Kinderen met ODD - in de klas

Kenmerken van ODD
Volgens het handboek dat wereldwijd door psychiaters wordt gebruikt (DSM-IV), heeft een kind ODD als vier of meer van de onderstaande symptomen worden waargenomen, en dit gedrag langer dan vier maanden aanhoudt;- wordt vaak driftig
- gaat vaak met volwassenen in discussie
- verzoeken of regels van volwassenen worden bewust overtreden of genegeerd
- kliert andere mensen/kinderen
- geeft anderen de schuld van zijn of haar fouten en misdragingen
- wordt snel boos of raakt snel geïrriteerd door anderen
- is vaak boos en lichtgeraakt
- is vaak hatelijk en wraakgierig
Tijdens de kleuterjaren vertonen alle kinderen perioden met agressief gedrag.

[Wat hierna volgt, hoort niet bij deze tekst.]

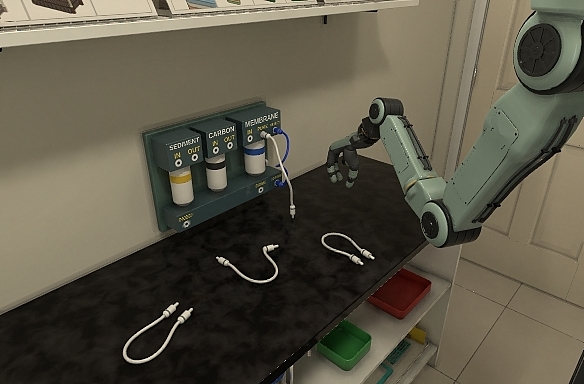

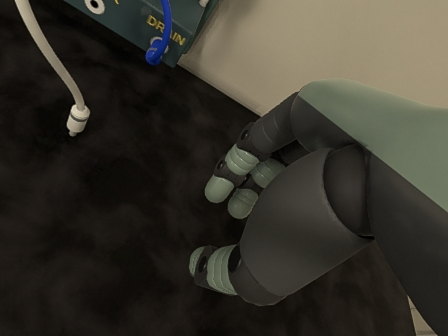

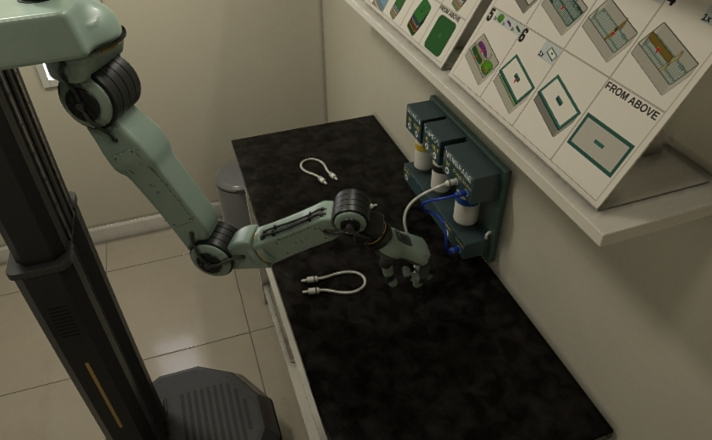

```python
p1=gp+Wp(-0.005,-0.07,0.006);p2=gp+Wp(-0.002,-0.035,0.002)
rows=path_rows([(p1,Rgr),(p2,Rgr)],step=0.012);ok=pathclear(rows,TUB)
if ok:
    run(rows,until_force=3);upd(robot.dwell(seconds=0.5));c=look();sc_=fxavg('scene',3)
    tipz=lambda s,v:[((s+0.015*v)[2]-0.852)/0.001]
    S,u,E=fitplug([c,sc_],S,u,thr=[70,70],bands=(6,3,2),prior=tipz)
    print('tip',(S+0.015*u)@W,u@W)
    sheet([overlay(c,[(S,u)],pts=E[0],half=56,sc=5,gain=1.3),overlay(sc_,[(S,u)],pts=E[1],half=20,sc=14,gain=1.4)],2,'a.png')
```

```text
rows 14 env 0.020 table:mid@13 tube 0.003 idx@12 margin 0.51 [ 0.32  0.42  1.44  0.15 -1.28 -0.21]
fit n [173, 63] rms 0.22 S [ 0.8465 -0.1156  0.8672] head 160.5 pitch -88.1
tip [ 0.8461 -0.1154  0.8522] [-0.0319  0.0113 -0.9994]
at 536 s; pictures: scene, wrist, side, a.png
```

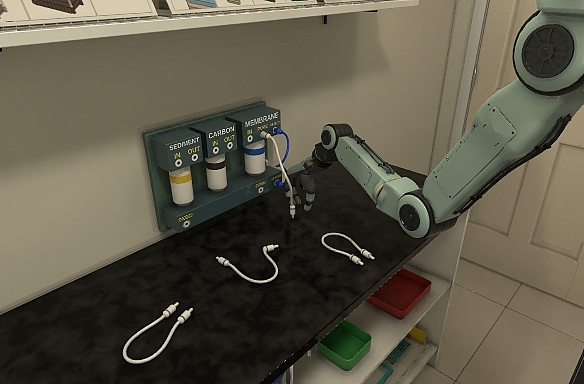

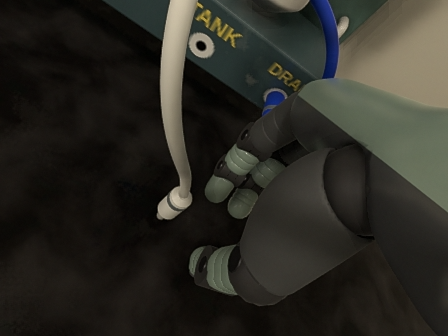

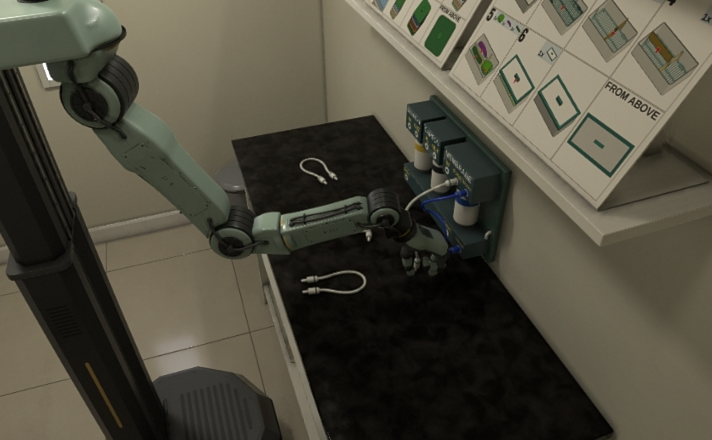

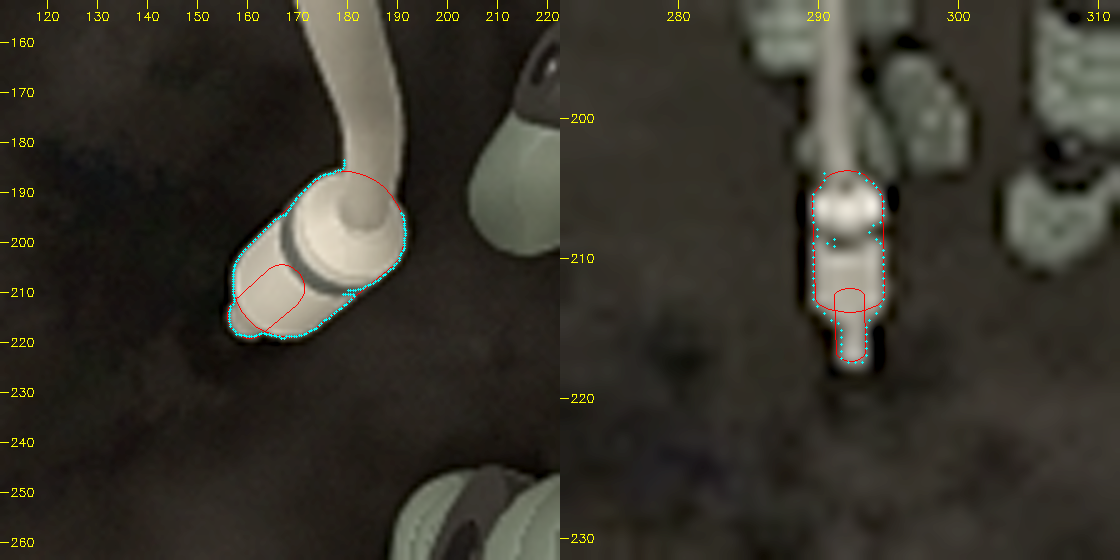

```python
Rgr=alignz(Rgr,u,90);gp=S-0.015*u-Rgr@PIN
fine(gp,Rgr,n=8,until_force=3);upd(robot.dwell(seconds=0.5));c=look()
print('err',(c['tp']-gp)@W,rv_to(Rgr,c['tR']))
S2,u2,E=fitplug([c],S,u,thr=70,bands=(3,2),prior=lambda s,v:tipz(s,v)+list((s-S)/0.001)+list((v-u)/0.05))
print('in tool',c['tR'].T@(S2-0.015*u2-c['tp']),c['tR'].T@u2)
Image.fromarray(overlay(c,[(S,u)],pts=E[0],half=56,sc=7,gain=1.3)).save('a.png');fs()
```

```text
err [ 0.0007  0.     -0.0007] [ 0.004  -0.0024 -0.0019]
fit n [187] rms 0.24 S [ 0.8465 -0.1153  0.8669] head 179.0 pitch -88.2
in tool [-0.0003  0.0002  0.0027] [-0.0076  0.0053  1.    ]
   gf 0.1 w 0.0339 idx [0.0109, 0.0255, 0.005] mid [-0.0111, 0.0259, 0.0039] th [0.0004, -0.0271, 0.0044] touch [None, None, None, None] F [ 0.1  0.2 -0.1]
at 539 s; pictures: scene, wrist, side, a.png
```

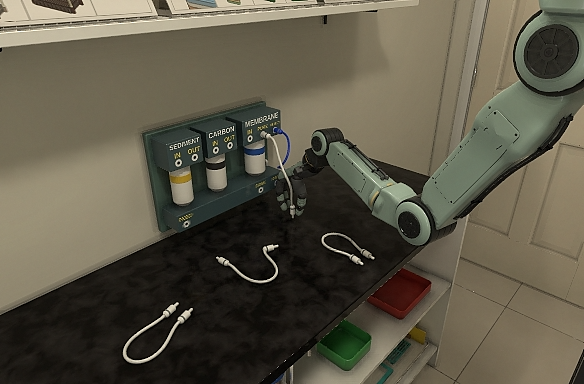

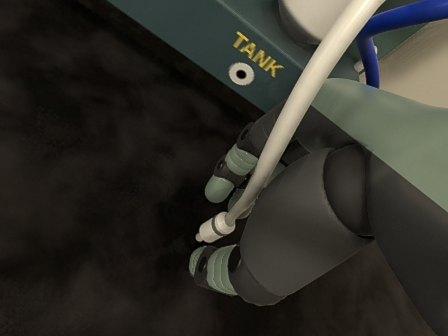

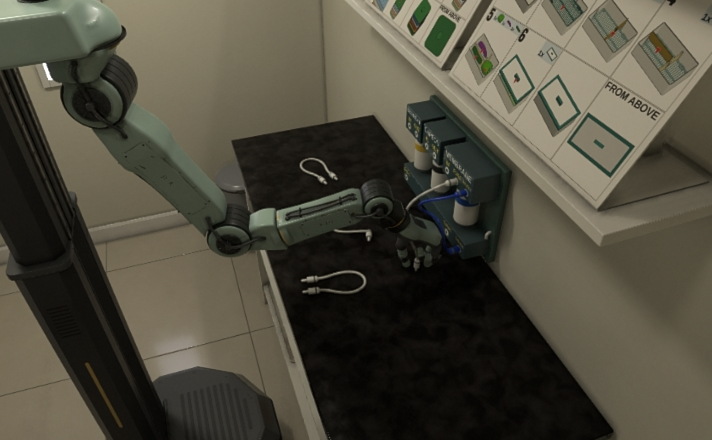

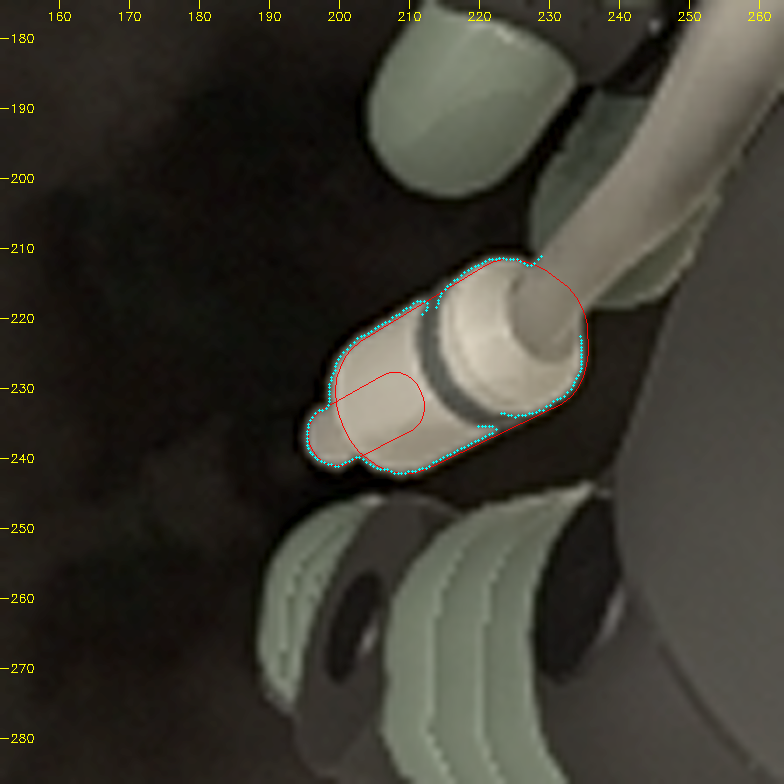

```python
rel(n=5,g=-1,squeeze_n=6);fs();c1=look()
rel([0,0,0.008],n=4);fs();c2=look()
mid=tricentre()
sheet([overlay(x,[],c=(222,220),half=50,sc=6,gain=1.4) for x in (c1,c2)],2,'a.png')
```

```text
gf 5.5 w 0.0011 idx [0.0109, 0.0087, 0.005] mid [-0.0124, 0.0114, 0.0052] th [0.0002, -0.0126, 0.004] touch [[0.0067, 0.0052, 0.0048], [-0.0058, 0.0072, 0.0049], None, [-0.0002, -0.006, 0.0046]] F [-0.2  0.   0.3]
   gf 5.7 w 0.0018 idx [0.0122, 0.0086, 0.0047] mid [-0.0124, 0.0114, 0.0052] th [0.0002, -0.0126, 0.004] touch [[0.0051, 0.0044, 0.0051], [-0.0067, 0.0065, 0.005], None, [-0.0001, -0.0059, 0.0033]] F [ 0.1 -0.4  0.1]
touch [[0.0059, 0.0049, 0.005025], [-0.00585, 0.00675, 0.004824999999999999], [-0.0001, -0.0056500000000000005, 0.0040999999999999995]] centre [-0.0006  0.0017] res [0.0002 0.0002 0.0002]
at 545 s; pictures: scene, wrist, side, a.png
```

Maar door de toenemende (taal)ontwikkeling leert het kind zijn gevoelens en gedachten te uiten, waardoor het agressieve gedrag af neemt. Als het kind naar de basisschool gaat, valt het afwijkende gedrag steeds meer op. Elk kind geeft zijn ouders weleens een grote mond, of slaat een ander kind. Maar bij ODD is dit gedrag constant aanwezig.
Meer informatie over ODD
CD
De gedragsstoornis veroorzaakt beperkingen op sociaal gebied, op school of op het werk. Als het niet tijdig wordt herkend, bestaat een kans dat het kind CD ontwikkelt. Dan is het kind agressief naar mensen en dieren, vernielt opzettelijk, gaat stelen, liegen, et cetera.Op school
Aanpassingen van de leerstof- Voldoende uitdagingen bieden.
- Verdeel de leerstof in kleine, overzichtelijke stapjes.
Leer- en hulpmiddelen
- Bied een duidelijke structuur aan.
- Zorg voor een voorspelbare leeromgeving.
- Zorg voor veiligheid, orde en regelmaat.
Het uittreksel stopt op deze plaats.